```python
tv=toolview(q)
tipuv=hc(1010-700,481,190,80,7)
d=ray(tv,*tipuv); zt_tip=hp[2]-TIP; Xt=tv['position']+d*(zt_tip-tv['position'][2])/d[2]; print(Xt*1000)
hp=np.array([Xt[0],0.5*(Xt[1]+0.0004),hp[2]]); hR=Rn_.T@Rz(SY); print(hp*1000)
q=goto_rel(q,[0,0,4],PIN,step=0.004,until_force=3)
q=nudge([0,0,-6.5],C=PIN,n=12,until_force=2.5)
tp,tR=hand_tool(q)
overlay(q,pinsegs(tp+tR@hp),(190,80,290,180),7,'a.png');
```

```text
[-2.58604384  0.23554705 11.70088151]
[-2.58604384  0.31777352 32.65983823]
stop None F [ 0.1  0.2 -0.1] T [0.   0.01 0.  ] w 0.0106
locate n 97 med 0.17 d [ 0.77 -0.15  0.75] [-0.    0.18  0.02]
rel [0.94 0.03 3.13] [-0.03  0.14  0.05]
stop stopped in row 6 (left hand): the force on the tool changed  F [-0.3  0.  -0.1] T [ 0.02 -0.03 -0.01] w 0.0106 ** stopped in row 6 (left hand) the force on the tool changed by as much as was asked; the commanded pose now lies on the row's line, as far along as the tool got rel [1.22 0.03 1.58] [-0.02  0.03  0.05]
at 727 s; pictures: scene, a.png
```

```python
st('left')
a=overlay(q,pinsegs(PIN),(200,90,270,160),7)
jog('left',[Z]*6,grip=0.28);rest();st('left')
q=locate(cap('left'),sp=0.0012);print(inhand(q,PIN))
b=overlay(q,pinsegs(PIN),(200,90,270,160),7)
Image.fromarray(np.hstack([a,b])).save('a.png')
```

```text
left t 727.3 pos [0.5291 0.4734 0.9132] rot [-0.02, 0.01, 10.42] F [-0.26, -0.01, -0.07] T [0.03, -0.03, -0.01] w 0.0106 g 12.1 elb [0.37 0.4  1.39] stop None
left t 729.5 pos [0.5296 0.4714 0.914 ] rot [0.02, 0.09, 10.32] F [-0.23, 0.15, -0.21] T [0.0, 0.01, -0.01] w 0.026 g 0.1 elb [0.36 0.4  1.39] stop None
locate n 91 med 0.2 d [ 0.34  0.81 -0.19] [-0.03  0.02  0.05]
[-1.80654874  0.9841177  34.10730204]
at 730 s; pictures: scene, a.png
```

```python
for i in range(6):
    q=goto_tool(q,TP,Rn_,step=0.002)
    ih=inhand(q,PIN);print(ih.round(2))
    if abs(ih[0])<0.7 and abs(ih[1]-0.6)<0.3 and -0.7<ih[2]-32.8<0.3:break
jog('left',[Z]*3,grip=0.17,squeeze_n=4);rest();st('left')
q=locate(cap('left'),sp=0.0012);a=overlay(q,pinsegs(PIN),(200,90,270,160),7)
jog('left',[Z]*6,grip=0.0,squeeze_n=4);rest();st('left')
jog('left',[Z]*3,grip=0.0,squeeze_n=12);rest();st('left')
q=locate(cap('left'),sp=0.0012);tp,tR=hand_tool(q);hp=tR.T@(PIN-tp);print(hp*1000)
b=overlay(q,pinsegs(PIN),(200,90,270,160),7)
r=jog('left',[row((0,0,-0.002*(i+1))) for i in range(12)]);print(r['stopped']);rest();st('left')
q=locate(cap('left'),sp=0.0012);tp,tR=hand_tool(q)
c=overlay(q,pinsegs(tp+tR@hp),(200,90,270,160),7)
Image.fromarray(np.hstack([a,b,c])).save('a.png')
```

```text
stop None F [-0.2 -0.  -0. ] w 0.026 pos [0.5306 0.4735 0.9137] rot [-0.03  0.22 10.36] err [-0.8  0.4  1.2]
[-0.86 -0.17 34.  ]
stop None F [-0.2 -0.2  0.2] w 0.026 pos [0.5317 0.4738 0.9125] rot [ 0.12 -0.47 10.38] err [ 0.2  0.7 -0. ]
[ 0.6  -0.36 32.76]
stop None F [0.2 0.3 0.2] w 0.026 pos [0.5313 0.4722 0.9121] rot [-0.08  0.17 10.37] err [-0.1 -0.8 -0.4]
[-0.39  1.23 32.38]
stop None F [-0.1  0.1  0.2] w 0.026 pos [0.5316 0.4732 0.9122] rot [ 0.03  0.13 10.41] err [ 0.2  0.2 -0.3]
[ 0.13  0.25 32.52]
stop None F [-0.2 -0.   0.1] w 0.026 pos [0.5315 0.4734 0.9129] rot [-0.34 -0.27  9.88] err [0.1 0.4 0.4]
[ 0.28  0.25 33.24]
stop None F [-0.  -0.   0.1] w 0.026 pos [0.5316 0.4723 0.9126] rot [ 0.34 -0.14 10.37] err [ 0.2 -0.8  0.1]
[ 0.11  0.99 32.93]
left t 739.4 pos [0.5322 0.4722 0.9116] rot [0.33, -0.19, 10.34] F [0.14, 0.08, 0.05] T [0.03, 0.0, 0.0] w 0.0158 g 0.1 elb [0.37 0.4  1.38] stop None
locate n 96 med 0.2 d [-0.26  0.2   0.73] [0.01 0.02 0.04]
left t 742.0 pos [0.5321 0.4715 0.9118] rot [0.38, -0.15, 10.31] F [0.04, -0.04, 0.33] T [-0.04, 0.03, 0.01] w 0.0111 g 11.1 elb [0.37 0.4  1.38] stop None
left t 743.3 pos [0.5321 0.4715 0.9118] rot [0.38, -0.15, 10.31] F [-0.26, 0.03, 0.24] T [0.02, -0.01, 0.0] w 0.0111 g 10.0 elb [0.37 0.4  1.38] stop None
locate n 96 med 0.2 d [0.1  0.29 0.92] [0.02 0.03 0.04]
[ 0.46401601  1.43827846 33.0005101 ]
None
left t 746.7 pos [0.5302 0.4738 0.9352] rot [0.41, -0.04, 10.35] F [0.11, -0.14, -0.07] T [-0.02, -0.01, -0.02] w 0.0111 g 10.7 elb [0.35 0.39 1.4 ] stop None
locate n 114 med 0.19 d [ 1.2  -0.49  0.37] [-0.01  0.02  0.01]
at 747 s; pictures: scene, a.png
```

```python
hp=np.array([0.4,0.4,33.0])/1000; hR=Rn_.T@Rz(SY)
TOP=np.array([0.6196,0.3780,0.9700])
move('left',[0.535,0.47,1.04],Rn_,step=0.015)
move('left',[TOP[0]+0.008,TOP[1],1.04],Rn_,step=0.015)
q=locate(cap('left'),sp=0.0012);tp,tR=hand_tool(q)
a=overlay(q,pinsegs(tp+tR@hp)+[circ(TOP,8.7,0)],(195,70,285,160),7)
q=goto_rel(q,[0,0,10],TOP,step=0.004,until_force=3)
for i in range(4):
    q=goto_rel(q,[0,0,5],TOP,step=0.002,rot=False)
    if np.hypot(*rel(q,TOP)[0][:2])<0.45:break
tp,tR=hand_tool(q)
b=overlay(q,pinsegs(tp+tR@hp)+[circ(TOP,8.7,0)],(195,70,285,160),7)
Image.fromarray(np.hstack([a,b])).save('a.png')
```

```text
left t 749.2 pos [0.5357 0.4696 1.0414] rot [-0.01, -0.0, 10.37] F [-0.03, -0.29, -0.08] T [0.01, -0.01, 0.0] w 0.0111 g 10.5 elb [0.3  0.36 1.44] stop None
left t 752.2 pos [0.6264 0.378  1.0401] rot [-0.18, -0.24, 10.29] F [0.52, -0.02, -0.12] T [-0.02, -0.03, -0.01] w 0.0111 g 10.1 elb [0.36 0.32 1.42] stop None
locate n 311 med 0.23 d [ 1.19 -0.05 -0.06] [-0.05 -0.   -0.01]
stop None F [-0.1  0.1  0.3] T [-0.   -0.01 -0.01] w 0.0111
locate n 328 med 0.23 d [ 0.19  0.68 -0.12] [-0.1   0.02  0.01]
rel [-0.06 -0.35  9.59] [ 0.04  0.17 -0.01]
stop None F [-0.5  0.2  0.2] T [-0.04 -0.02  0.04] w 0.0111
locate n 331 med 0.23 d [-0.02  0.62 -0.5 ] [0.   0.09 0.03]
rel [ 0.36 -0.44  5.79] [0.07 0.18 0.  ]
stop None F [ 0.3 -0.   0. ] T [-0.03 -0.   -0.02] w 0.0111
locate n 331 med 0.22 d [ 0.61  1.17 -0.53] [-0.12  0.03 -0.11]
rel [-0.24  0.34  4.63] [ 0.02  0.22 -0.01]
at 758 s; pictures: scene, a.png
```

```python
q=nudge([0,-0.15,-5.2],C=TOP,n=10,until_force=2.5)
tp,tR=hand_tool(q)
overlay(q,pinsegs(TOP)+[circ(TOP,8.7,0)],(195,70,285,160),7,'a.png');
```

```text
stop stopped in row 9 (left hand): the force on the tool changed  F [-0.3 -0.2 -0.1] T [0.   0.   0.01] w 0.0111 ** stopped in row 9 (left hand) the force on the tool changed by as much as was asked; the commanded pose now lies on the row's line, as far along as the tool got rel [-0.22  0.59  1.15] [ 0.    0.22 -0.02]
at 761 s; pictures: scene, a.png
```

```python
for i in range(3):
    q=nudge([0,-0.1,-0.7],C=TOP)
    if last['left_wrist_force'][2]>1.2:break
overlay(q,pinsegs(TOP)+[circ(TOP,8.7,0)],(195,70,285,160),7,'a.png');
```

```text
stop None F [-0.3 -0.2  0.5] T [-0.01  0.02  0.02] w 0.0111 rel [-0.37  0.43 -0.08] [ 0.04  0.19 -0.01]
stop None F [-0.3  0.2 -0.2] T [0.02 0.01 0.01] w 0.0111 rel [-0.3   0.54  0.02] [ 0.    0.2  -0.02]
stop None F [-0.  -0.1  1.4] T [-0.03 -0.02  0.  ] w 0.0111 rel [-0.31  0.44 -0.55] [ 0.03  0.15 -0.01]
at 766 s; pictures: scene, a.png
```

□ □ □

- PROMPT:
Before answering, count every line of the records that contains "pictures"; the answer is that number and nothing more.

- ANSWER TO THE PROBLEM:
6